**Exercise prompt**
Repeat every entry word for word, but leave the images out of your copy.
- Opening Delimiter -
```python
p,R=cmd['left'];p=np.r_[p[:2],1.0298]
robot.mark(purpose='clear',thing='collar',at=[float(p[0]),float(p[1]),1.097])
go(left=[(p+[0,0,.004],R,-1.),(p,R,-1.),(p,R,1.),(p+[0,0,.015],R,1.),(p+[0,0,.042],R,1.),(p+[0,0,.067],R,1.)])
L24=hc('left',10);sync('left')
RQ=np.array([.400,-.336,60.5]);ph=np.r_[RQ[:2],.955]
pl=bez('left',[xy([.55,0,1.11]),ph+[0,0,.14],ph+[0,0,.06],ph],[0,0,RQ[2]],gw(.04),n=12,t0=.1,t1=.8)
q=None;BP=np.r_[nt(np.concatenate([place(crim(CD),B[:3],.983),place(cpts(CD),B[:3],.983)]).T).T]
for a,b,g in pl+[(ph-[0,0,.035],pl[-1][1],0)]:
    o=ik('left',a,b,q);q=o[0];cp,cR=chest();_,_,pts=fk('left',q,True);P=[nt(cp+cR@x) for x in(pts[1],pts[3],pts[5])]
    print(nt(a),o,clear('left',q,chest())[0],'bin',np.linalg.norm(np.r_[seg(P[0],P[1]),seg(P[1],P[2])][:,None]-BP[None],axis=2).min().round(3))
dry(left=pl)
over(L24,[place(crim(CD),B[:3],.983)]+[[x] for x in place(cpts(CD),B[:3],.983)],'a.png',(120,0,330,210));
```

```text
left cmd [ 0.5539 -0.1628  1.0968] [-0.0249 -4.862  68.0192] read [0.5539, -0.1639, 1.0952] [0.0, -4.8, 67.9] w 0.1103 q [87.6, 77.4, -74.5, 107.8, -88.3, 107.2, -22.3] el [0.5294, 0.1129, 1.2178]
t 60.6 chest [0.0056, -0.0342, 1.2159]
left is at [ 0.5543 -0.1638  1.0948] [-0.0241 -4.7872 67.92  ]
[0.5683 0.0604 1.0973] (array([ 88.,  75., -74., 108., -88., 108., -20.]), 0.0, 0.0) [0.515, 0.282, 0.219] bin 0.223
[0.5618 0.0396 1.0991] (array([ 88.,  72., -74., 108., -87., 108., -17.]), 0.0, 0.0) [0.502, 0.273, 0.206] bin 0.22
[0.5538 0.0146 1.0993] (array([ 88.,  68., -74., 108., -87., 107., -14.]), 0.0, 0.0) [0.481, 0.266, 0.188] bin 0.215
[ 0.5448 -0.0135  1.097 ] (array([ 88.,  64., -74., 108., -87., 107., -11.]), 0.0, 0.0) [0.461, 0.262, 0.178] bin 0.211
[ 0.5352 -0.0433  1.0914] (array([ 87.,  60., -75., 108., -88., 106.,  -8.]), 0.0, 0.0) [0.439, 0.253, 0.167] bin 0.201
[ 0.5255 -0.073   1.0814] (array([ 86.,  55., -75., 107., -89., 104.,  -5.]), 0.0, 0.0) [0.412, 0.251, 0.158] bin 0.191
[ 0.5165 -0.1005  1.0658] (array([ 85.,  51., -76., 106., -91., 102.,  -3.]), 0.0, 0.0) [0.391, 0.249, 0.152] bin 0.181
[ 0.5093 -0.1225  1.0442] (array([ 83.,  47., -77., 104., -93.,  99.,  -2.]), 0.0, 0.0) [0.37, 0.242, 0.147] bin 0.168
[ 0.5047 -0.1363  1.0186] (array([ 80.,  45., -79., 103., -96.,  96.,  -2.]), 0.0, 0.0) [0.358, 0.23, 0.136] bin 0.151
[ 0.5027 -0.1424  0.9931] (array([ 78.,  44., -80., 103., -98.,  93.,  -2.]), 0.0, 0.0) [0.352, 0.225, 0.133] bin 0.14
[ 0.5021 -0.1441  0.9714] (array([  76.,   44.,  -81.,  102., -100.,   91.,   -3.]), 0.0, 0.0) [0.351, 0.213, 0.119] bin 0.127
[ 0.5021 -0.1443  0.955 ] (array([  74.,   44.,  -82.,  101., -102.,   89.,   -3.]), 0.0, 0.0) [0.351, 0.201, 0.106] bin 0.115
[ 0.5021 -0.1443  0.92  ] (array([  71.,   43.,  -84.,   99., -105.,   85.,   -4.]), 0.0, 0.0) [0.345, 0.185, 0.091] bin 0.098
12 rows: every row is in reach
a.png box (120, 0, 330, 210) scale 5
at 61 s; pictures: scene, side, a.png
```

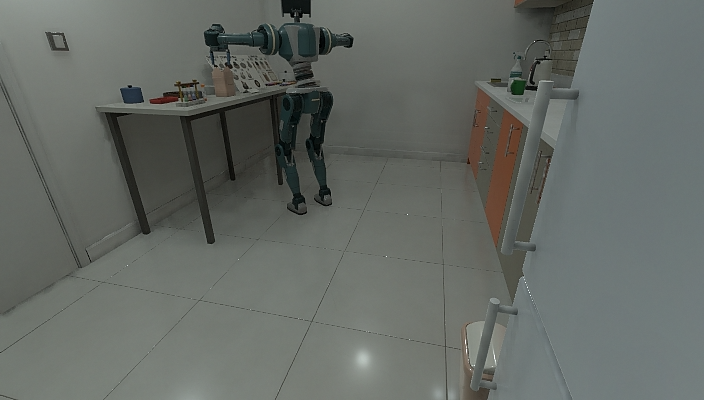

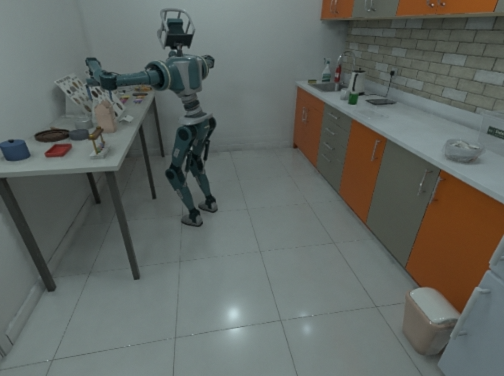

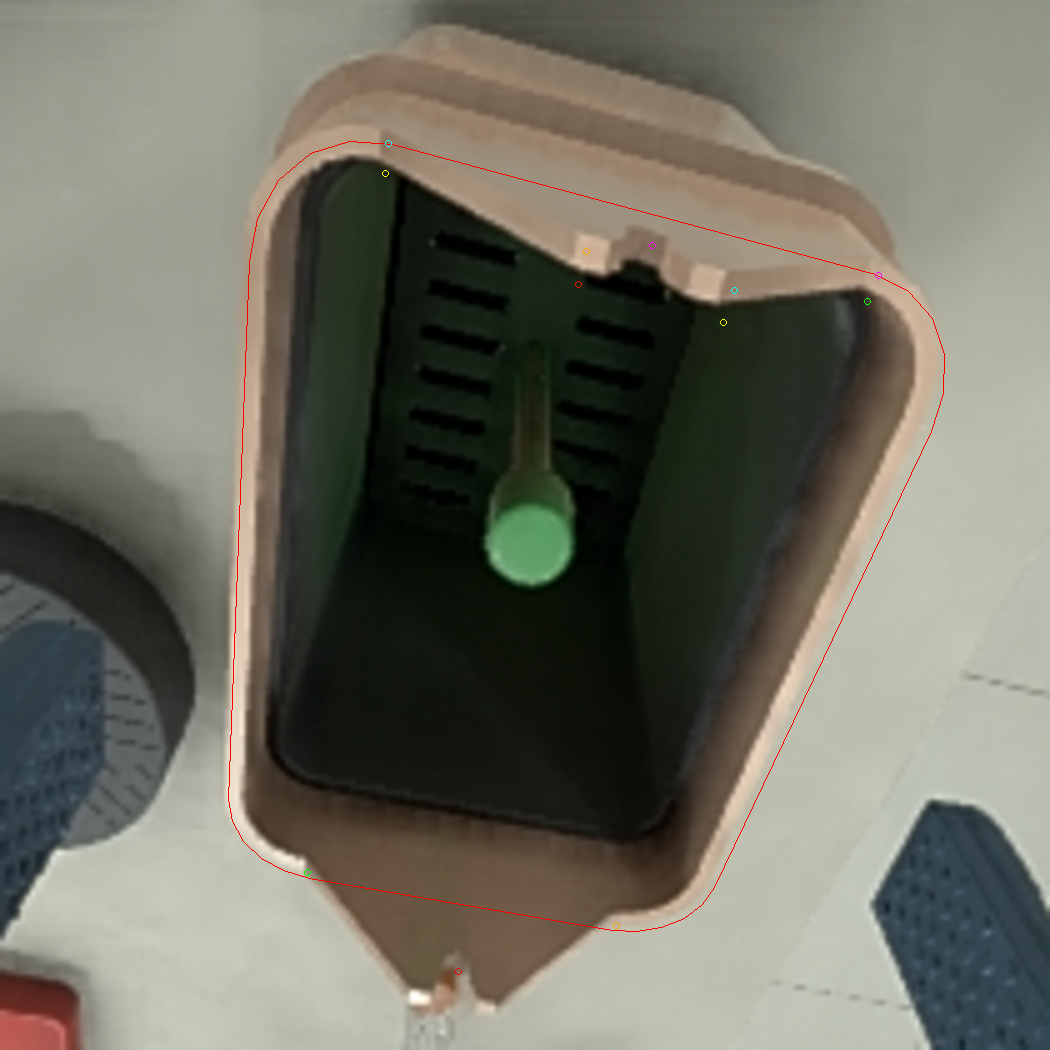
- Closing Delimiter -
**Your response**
```python
p,R=cmd['left'];p=np.r_[p[:2],1.0298]
robot.mark(purpose='clear',thing='collar',at=[float(p[0]),float(p[1]),1.097])
go(left=[(p+[0,0,.004],R,-1.),(p,R,-1.),(p,R,1.),(p+[0,0,.015],R,1.),(p+[0,0,.042],R,1.),(p+[0,0,.067],R,1.)])
L24=hc('left',10);sync('left')
RQ=np.array([.400,-.336,60.5]);ph=np.r_[RQ[:2],.955]
pl=bez('left',[xy([.55,0,1.11]),ph+[0,0,.14],ph+[0,0,.06],ph],[0,0,RQ[2]],gw(.04),n=12,t0=.1,t1=.8)
q=None;BP=np.r_[nt(np.concatenate([place(crim(CD),B[:3],.983),place(cpts(CD),B[:3],.983)]).T).T]
for a,b,g in pl+[(ph-[0,0,.035],pl[-1][1],0)]:
    o=ik('left',a,b,q);q=o[0];cp,cR=chest();_,_,pts=fk('left',q,True);P=[nt(cp+cR@x) for x in(pts[1],pts[3],pts[5])]
    print(nt(a),o,clear('left',q,chest())[0],'bin',np.linalg.norm(np.r_[seg(P[0],P[1]),seg(P[1],P[2])][:,None]-BP[None],axis=2).min().round(3))
dry(left=pl)
over(L24,[place(crim(CD),B[:3],.983)]+[[x] for x in place(cpts(CD),B[:3],.983)],'a.png',(120,0,330,210));
```

```text
left cmd [ 0.5539 -0.1628  1.0968] [-0.0249 -4.862  68.0192] read [0.5539, -0.1639, 1.0952] [0.0, -4.8, 67.9] w 0.1103 q [87.6, 77.4, -74.5, 107.8, -88.3, 107.2, -22.3] el [0.5294, 0.1129, 1.2178]
t 60.6 chest [0.0056, -0.0342, 1.2159]
left is at [ 0.5543 -0.1638  1.0948] [-0.0241 -4.7872 67.92  ]
[0.5683 0.0604 1.0973] (array([ 88.,  75., -74., 108., -88., 108., -20.]), 0.0, 0.0) [0.515, 0.282, 0.219] bin 0.223
[0.5618 0.0396 1.0991] (array([ 88.,  72., -74., 108., -87., 108., -17.]), 0.0, 0.0) [0.502, 0.273, 0.206] bin 0.22
[0.5538 0.0146 1.0993] (array([ 88.,  68., -74., 108., -87., 107., -14.]), 0.0, 0.0) [0.481, 0.266, 0.188] bin 0.215
[ 0.5448 -0.0135  1.097 ] (array([ 88.,  64., -74., 108., -87., 107., -11.]), 0.0, 0.0) [0.461, 0.262, 0.178] bin 0.211
[ 0.5352 -0.0433  1.0914] (array([ 87.,  60., -75., 108., -88., 106.,  -8.]), 0.0, 0.0) [0.439, 0.253, 0.167] bin 0.201
[ 0.5255 -0.073   1.0814] (array([ 86.,  55., -75., 107., -89., 104.,  -5.]), 0.0, 0.0) [0.412, 0.251, 0.158] bin 0.191
[ 0.5165 -0.1005  1.0658] (array([ 85.,  51., -76., 106., -91., 102.,  -3.]), 0.0, 0.0) [0.391, 0.249, 0.152] bin 0.181
[ 0.5093 -0.1225  1.0442] (array([ 83.,  47., -77., 104., -93.,  99.,  -2.]), 0.0, 0.0) [0.37, 0.242, 0.147] bin 0.168
[ 0.5047 -0.1363  1.0186] (array([ 80.,  45., -79., 103., -96.,  96.,  -2.]), 0.0, 0.0) [0.358, 0.23, 0.136] bin 0.151
[ 0.5027 -0.1424  0.9931] (array([ 78.,  44., -80., 103., -98.,  93.,  -2.]), 0.0, 0.0) [0.352, 0.225, 0.133] bin 0.14
[ 0.5021 -0.1441  0.9714] (array([  76.,   44.,  -81.,  102., -100.,   91.,   -3.]), 0.0, 0.0) [0.351, 0.213, 0.119] bin 0.127
[ 0.5021 -0.1443  0.955 ] (array([  74.,   44.,  -82.,  101., -102.,   89.,   -3.]), 0.0, 0.0) [0.351, 0.201, 0.106] bin 0.115
[ 0.5021 -0.1443  0.92  ] (array([  71.,   43.,  -84.,   99., -105.,   85.,   -4.]), 0.0, 0.0) [0.345, 0.185, 0.091] bin 0.098
12 rows: every row is in reach
a.png box (120, 0, 330, 210) scale 5
at 61 s; pictures: scene, side, a.png
```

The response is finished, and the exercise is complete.